ERIC Number: ED578789
Record Type: Non-Journal
Publication Date: 2017
Pages: 35
Abstractor: As Provided
ISBN: N/A
ISSN: EISSN-
EISSN: N/A
Available Date: N/A
Examining How Treatment Fidelity Is Supported, Measured, and Reported in K-3 Reading Intervention Research
Capin, Philip; Walker, Melodee A.; Vaughn, Sharon; Wanzek, Jeanne
Grantee Submission
Treatment fidelity data (descriptive and statistical) are critical to interpreting and generalizing outcomes of intervention research. Despite recommendations for treatment fidelity reporting from funding agencies and researchers, past syntheses have found treatment fidelity is frequently unreported (e.g., Swanson, "The Journal of Special Education," 47, 3-13, 2011) in educational interventions and fidelity data are seldom used to analyze its relation to student outcomes (O'Donnell, "Review of Educational Research," 78(1), 33-84, 2008). The purpose of this synthesis was to examine how treatment fidelity is supported, measured, and reported in reading intervention studies conducted with students at risk or with reading difficulties in grades K-3 from 1995 through 2015. All studies (k = 175) were coded to extract and classify information related to (a) the characteristics of the intervention study (e.g., publication year, research design); (b) treatment implementer training and support; (c) treatment fidelity data collection procedures, dimensions (i.e., adherence, quality, receipt, dosage, and differentiation), and levels of treatment fidelity data; and (d) the use of fidelity scores in the analysis of treatment effects. Results indicated that less than half (47%) of the reading intervention studies synthesized reported treatment fidelity data (numeric or narrative). Exploratory analyses showed that several study features were associated with the prevalence of fidelity reporting. Studies reporting treatment fidelity largely measured treatment adherence, and scores were, on average, high. Other dimensions of treatment fidelity (e.g., treatment differentiation), and analyses relating fidelity data to outcomes, were consistently absent from the corpus of reading intervention studies reviewed.

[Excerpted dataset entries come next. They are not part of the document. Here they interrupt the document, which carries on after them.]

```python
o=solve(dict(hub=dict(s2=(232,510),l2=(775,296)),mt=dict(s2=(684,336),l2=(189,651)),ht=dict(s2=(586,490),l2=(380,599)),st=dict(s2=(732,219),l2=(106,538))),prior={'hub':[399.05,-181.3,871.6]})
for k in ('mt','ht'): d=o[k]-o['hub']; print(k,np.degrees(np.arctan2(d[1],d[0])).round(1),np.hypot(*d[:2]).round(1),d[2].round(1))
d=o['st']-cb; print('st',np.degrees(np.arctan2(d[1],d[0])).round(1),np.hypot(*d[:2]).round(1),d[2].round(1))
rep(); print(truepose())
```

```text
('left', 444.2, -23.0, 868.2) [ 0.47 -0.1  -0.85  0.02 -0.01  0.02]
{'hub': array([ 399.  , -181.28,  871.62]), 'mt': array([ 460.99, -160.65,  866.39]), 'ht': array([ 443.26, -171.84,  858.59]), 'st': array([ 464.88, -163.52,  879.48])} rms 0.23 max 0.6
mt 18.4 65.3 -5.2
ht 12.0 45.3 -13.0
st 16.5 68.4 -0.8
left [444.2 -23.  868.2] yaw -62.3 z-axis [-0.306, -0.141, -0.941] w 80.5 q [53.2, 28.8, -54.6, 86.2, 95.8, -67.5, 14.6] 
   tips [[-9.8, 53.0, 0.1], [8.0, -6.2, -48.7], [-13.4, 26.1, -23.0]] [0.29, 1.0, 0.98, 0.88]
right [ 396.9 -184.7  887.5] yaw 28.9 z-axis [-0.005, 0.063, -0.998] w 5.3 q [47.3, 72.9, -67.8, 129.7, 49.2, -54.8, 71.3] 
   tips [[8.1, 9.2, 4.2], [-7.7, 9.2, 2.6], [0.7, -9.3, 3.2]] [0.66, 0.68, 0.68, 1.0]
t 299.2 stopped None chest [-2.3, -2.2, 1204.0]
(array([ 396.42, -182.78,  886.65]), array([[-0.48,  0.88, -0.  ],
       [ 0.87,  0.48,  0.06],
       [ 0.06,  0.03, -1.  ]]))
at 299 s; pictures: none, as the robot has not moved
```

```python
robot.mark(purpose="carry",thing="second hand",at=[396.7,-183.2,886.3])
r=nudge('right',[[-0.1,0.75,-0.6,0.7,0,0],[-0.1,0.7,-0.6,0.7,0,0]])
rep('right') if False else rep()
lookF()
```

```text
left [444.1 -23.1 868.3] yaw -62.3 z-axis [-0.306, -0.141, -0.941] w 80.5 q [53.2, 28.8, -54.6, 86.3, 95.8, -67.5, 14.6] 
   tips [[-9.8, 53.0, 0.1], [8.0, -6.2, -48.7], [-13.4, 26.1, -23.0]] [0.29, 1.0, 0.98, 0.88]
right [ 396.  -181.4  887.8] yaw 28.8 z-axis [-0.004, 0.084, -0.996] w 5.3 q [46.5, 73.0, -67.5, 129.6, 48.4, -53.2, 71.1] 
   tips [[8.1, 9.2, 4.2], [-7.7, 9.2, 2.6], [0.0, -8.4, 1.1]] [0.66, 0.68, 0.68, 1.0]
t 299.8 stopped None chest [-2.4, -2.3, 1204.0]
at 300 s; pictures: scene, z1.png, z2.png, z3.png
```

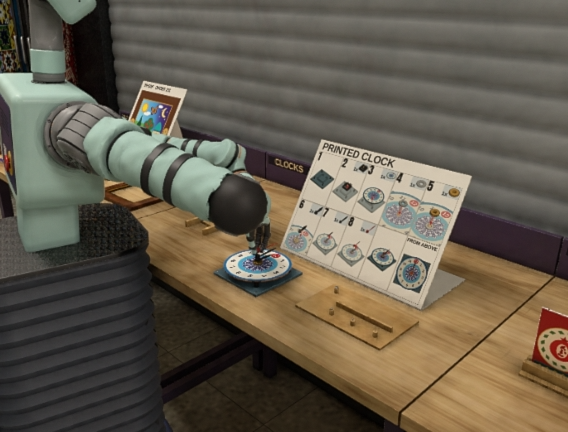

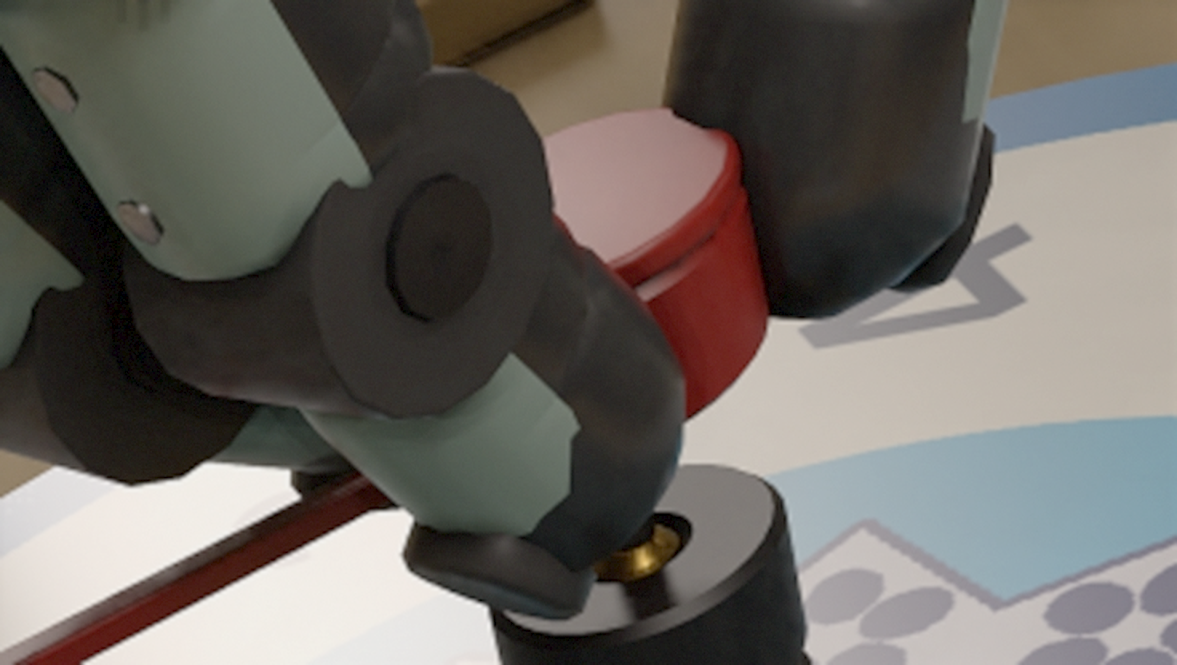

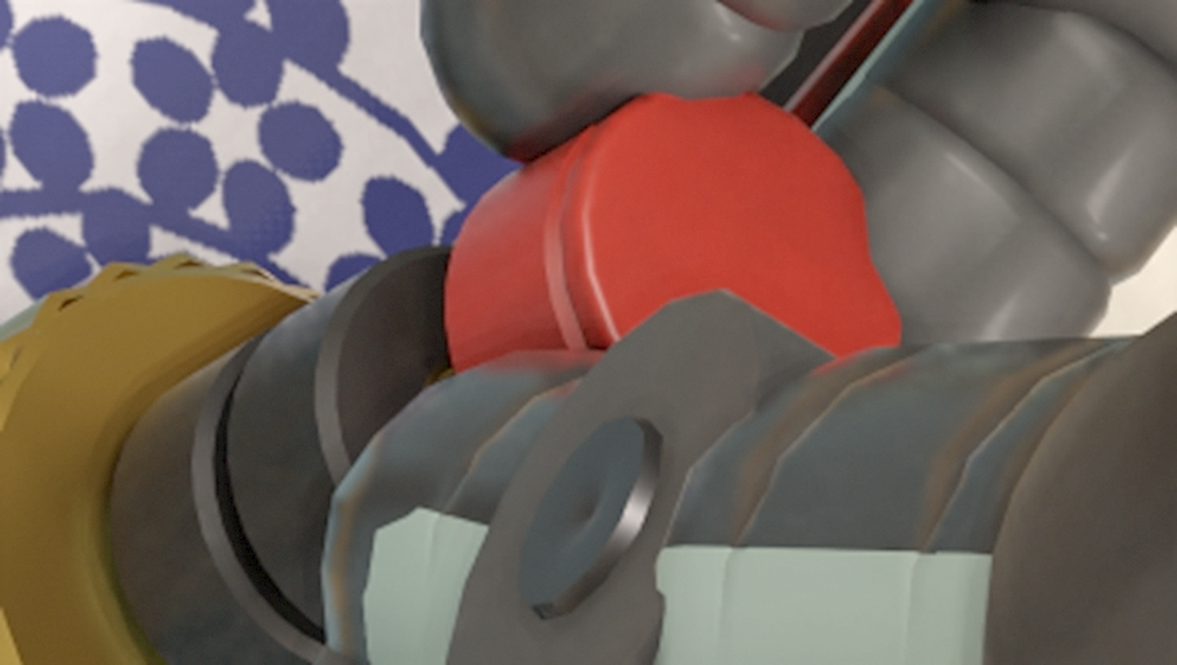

Recommendations for enhancing how treatment fidelity data in intervention studies are collected and reported are presented. [At time of submission to ERIC this article was in press with "Educational Psychology Review."]
Publication Type: Reports - Research; Information Analyses
Education Level: Primary Education; Early Childhood Education; Kindergarten; Grade 1; Elementary Education; Grade 2; Grade 3
Audience: N/A
Language: English
Sponsor: Institute of Education Sciences (ED); Eunice Kennedy Shriver National Institute of Child Health and Human Development (NICHD) (NIH)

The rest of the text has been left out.